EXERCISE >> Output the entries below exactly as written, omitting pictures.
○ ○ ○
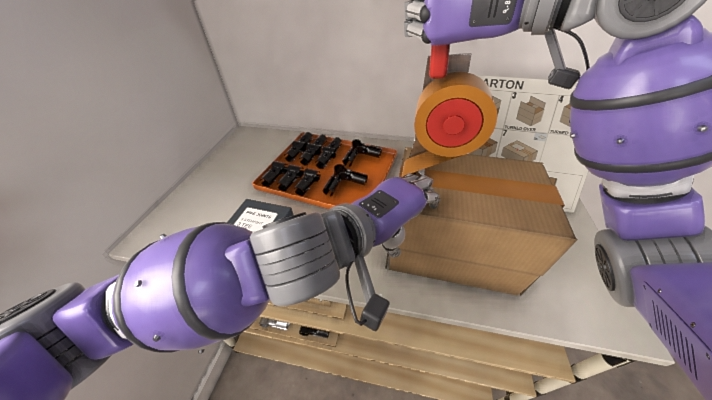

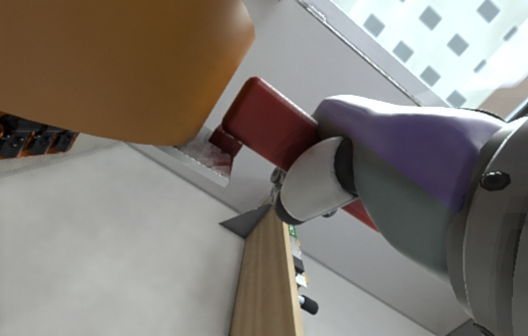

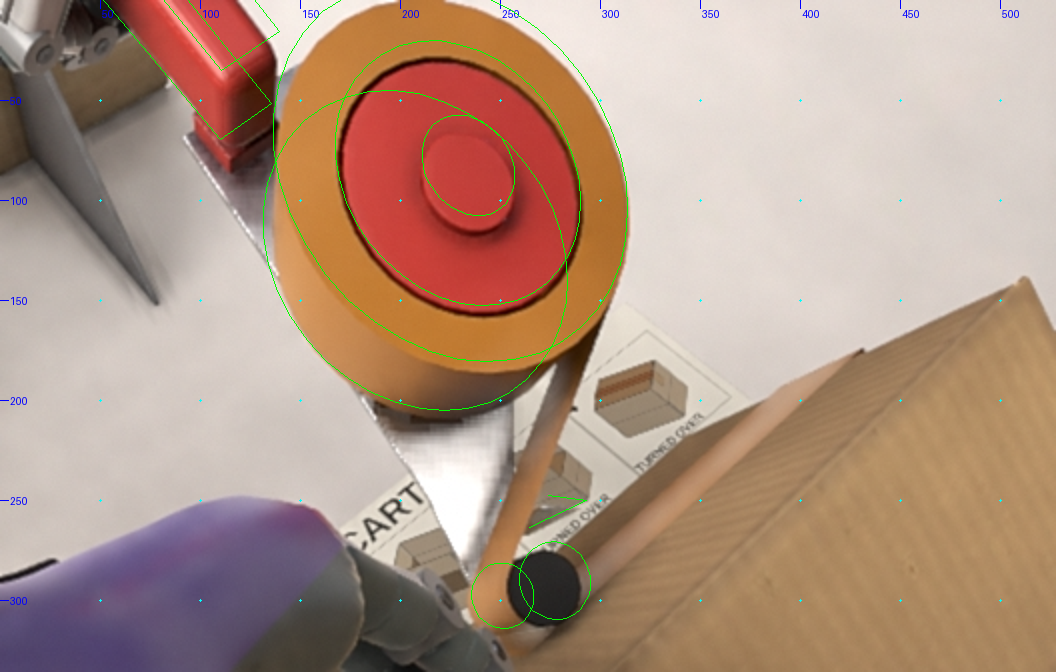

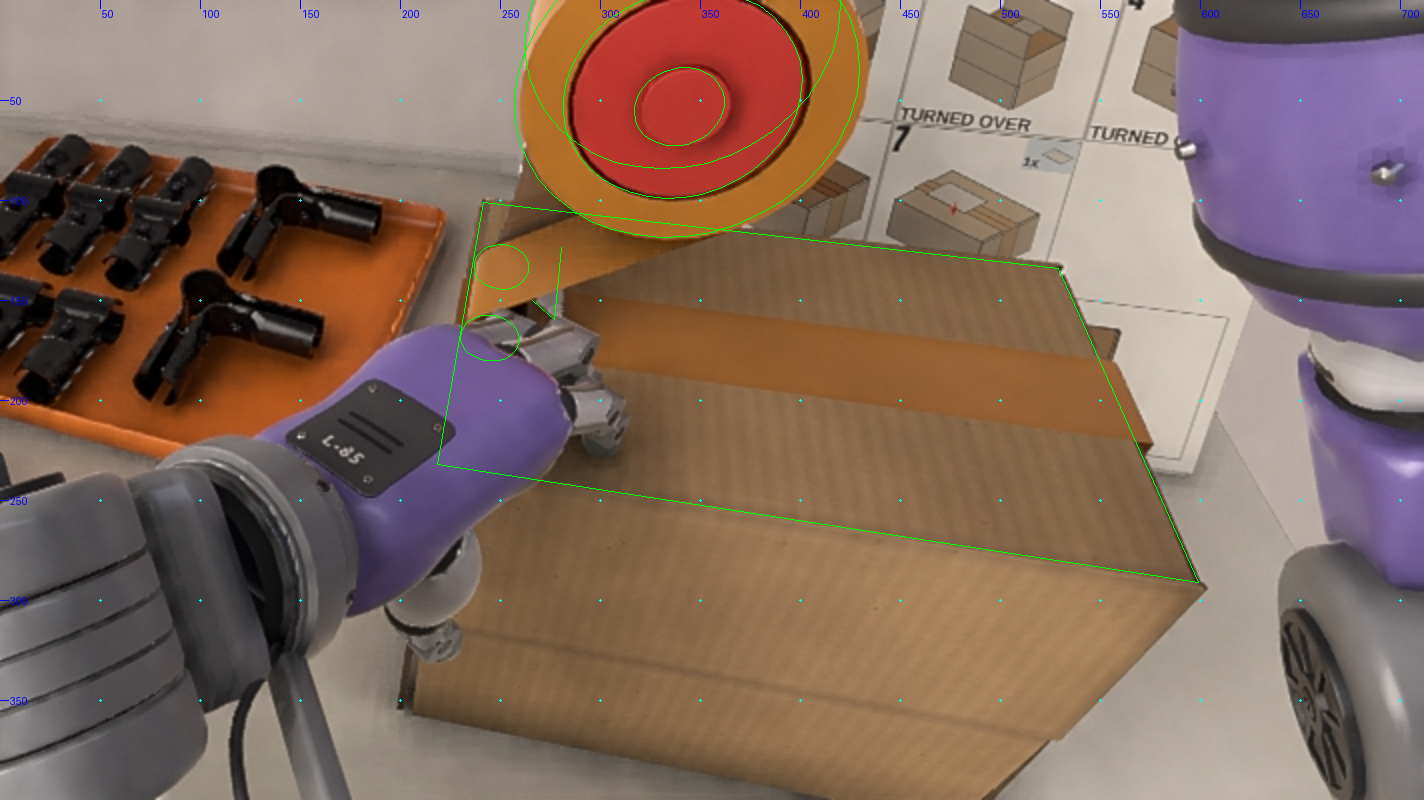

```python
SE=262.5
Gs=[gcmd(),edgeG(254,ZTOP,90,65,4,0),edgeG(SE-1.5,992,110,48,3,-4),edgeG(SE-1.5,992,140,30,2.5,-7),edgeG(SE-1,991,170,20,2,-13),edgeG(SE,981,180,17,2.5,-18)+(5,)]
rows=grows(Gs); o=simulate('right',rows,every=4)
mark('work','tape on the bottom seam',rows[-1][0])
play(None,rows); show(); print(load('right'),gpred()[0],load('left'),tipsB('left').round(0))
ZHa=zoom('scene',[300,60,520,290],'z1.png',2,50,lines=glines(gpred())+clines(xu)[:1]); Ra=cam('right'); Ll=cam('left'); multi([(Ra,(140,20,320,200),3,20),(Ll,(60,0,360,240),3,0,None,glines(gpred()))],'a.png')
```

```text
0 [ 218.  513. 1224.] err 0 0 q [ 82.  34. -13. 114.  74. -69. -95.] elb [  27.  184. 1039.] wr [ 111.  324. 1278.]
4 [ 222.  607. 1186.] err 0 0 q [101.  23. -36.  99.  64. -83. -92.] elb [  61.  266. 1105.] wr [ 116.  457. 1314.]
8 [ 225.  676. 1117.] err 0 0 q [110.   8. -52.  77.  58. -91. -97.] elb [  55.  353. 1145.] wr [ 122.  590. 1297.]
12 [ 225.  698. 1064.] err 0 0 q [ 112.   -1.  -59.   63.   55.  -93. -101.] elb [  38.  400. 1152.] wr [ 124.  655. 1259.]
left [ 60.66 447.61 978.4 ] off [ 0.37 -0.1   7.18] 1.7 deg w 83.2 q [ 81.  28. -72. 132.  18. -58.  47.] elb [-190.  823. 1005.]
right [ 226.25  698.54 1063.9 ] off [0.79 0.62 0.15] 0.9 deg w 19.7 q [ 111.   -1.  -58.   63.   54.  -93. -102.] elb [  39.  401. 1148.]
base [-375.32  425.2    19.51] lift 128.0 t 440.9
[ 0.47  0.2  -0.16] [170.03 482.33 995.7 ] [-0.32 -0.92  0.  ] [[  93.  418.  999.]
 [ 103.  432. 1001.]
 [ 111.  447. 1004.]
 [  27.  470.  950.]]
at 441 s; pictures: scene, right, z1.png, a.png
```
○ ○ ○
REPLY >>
```python
SE=262.5
Gs=[gcmd(),edgeG(254,ZTOP,90,65,4,0),edgeG(SE-1.5,992,110,48,3,-4),edgeG(SE-1.5,992,140,30,2.5,-7),edgeG(SE-1,991,170,20,2,-13),edgeG(SE,981,180,17,2.5,-18)+(5,)]
rows=grows(Gs); o=simulate('right',rows,every=4)
mark('work','tape on the bottom seam',rows[-1][0])
play(None,rows); show(); print(load('right'),gpred()[0],load('left'),tipsB('left').round(0))
ZHa=zoom('scene',[300,60,520,290],'z1.png',2,50,lines=glines(gpred())+clines(xu)[:1]); Ra=cam('right'); Ll=cam('left'); multi([(Ra,(140,20,320,200),3,20),(Ll,(60,0,360,240),3,0,None,glines(gpred()))],'a.png')
```

```text
0 [ 218.  513. 1224.] err 0 0 q [ 82.  34. -13. 114.  74. -69. -95.] elb [  27.  184. 1039.] wr [ 111.  324. 1278.]
4 [ 222.  607. 1186.] err 0 0 q [101.  23. -36.  99.  64. -83. -92.] elb [  61.  266. 1105.] wr [ 116.  457. 1314.]
8 [ 225.  676. 1117.] err 0 0 q [110.   8. -52.  77.  58. -91. -97.] elb [  55.  353. 1145.] wr [ 122.  590. 1297.]
12 [ 225.  698. 1064.] err 0 0 q [ 112.   -1.  -59.   63.   55.  -93. -101.] elb [  38.  400. 1152.] wr [ 124.  655. 1259.]
left [ 60.66 447.61 978.4 ] off [ 0.37 -0.1   7.18] 1.7 deg w 83.2 q [ 81.  28. -72. 132.  18. -58.  47.] elb [-190.  823. 1005.]
right [ 226.25  698.54 1063.9 ] off [0.79 0.62 0.15] 0.9 deg w 19.7 q [ 111.   -1.  -58.   63.   54.  -93. -102.] elb [  39.  401. 1148.]
base [-375.32  425.2    19.51] lift 128.0 t 440.9
[ 0.47  0.2  -0.16] [170.03 482.33 995.7 ] [-0.32 -0.92  0.  ] [[  93.  418.  999.]
 [ 103.  432. 1001.]
 [ 111.  447. 1004.]
 [  27.  470.  950.]]
at 441 s; pictures: scene, right, z1.png, a.png
```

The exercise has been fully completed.